Seeds of Distrust: The Story of a GE Cover-up
- Author: Nicky Hager
- Subject: Politics, genetic engineering, New Zealand
- Publisher: Craig Potton Publishing
- Publication date: 2002
- Publication place: New Zealand
- ISBN: 0-908802-92-7

= Seeds of Distrust =

Book by Nicky Hager

Seeds of Distrust: The Story of a GE Cover-up was a study of government processes and decision making under New Zealand's Labour-led government written by Nicky Hager. The setting was an incident in November 2000, during the Royal Commission on Genetic Modification, when government officials were alerted to evidence of an accidental release of genetically modified corn plants, which was illegal under New Zealand law. The book traces the stages of industry lobbying and government decision making leading up to a decision to regard the incident as insignificant and keep it secret from the public.

The book was released in July 2002, ahead of the general election, and helped make genetically modified organisms a major election issue. In denying Hager's claims, the Minister for the Environment, Marian Hobbs, accused him of writing "conspiracy theories". At a media conference of government officials convened immediately after the book's release, the Chief Executive of the Ministry for the Environment, Barry Carbon, conceded that the book was largely accurate but disputed the interpretation of the material.

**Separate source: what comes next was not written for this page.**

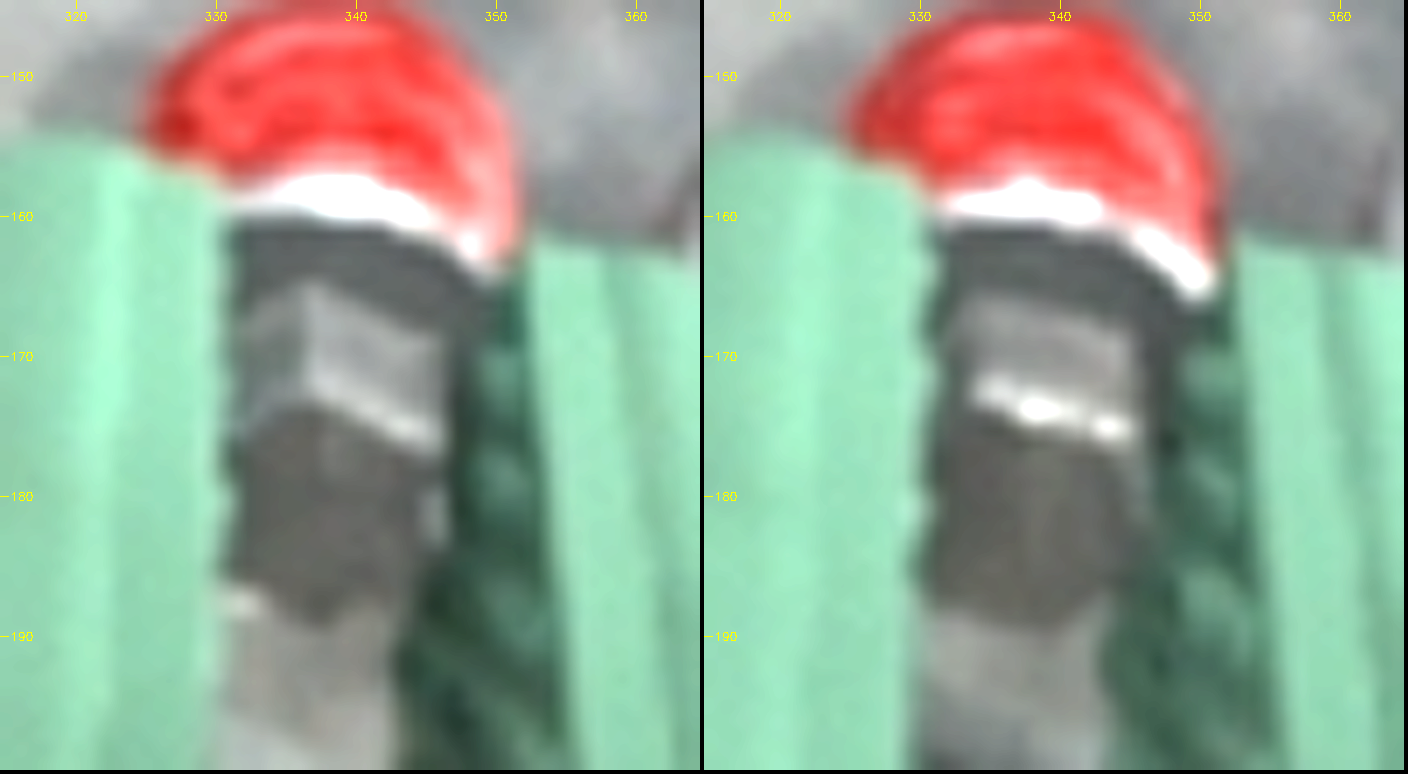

The Christchurch newspaper The Press studied the official documents and concluded: "So who's telling the truth, Hager or the Government? Officials at a special briefing for journalists last week memorably commented that they did not disagree with most of Hager's facts, just his conclusions. That is unsurprising, given that the conclusions that can be drawn are not palatable ones. The documents raise some serious questions about the level of open government New Zealand really has and the strength of our much-vaunted biosecurity regime."

There was further intensity when news anchor John Campbell interviewed Prime Minister Helen Clark about the issue. It ended with Clark labelling Campbell a "sanctimonious little creep" due to what she considered the ambush style of the interview. The Broadcasting Standards Authority (BSA) later ruled that the infamous "Corngate" interview was unbalanced, unfair and lacked impartiality and objectivity.